Self-improvement doesn’t work if we don’t understand who we are
You can change your habits and the things you do over and over again, but it's never going to feel like enough until you tackle your identity.
I grew up around a multitude of motivational quotes taped to my bathroom mirror and the kitchen fridge: A winner is just a loser who tried one more time; Grit is living life like it’s a marathon; Success is not final and failure is not fatal. I grew up in a household where I truly believed that I could do anything that I set my mind to, and I still hold on to this sense of confidence that my parents instilled in me.
However, as I grew up, there were obstacles that I attempted to jump over and repeatedly was caught by the tip of my shoe, the brush of my knee, or the wobble of the hurdle. It was like no matter how hard I conformed my mind to what I wanted to do and no matter how long I spent berating myself, nothing worked.
When I wanted to conform my body into what society deemed as acceptable, I tried all the things: dieting, running, HIIT, intermittent fasting, etc. Some of those things worked. I was able to clear some of those hurdles, but it didn’t feel like enough.
When I wanted to do well at school, I was able to change my study habits – making practice tests, tutoring other people, going to office hours. These are tried and true tactics that put me where I wanted to be in school, but even still, some tests came back worse than expected no matter what I did. The grades started to feel simultaneously meaningless and meaningful. This wasn’t enough.
When I wanted to experience true community in high school, I turned my natural sociability to the max, and I became best friends with everybody. Doesn’t everyone like the person who is best friends with everyone? I code-switched between my intellect to my adventurousness to my humor depending on the group of people I was around and what would make the biggest impression on them. And I wouldn’t say that all of those different facets – intellect, adventurousness, and humor – aren’t truly part of me, but it was like performing behind a mask where I was doing all of the right things and was numb on the inside.
Our society likes to move fast. That is a fact.

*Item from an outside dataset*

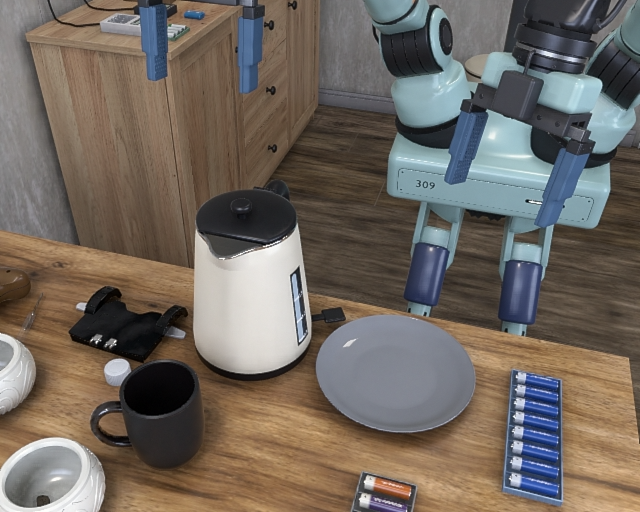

Our society wants us to get from point A to point B, and it doesn’t care how you do it. It just cares that you do it. The destination could be your professional career or having a family or being some type of wellness guru. The point is that you have to get to your destination as fast as possible, and that usually means following the checklist items of “success”.
I checked all the boxes for my body, my academics, my relationships, and when I reached the bottom of the checklist, the ink in my pen trailed off in confused scribbles off the page. I had done all of the things that I was told to do, and my story still felt incomplete.
I believe in the power of a mindset change just like my parents tried to instill in me as a child. The motivational quotes that they taped around the house were all about shifting your mindset, and as a child, I didn’t understand that.
There’s usually a flipside to every good thing, and with the false confidence that my parents instilled in me, I understood how to fix things but not why I was fixing them. It’s an intangible, invisible difference that can change your life.
We spend most of our lives fixing the superficial behaviors of what we are doing. We brush the tip of the iceberg but fail to dive under the surface of where our behaviors our rooted because ocean water is dark and freezing. To dive beneath the surface takes time, energy, and radical change, and our society has condemned that for the sake of speed.
But what has always scared me even more than going against the grain of society is living a life of regret, one where I die and feel like I never truly lived. Too many of us are going to look back on our lives and have checked every single box that society told us would make us a good person or acceptable and still feel like we’re not enough.
The solution – or shall I say, the lifelong battle – is understanding our desires. Why am I trying to change my body? Why do I want to do well in school? Why do I crave community? If we can understand our desires and how they are rooted in our identity, then we can begin the dive of time, energy, and radical change.
Changing our behaviors is going to do nothing if we don’t understand why we are doing what we are doing. Once I began to understand how body image had been manipulated in my mind and changed my mindset around healthy living, I began to delight in the body I am living in. Once I began to understand my need for external validation or the true importance of grades, I began to give myself grace for the mistakes I made in school. Once I began to understand how authentic community can benefit our lives, I began to let go of popularity and find true joy in my relationships.
At the core of digging through my desires, I recognized that my identity as a child in God is the most foundational and important marker of who I am rather than the boxes that I can check. This isn’t a one-and-done realization. It’s something I wrestle with every day.
So I ask you, where are you putting your identity? What is holding the weight of who you are? Whatever it is, you better make sure it’s pretty damn sturdy.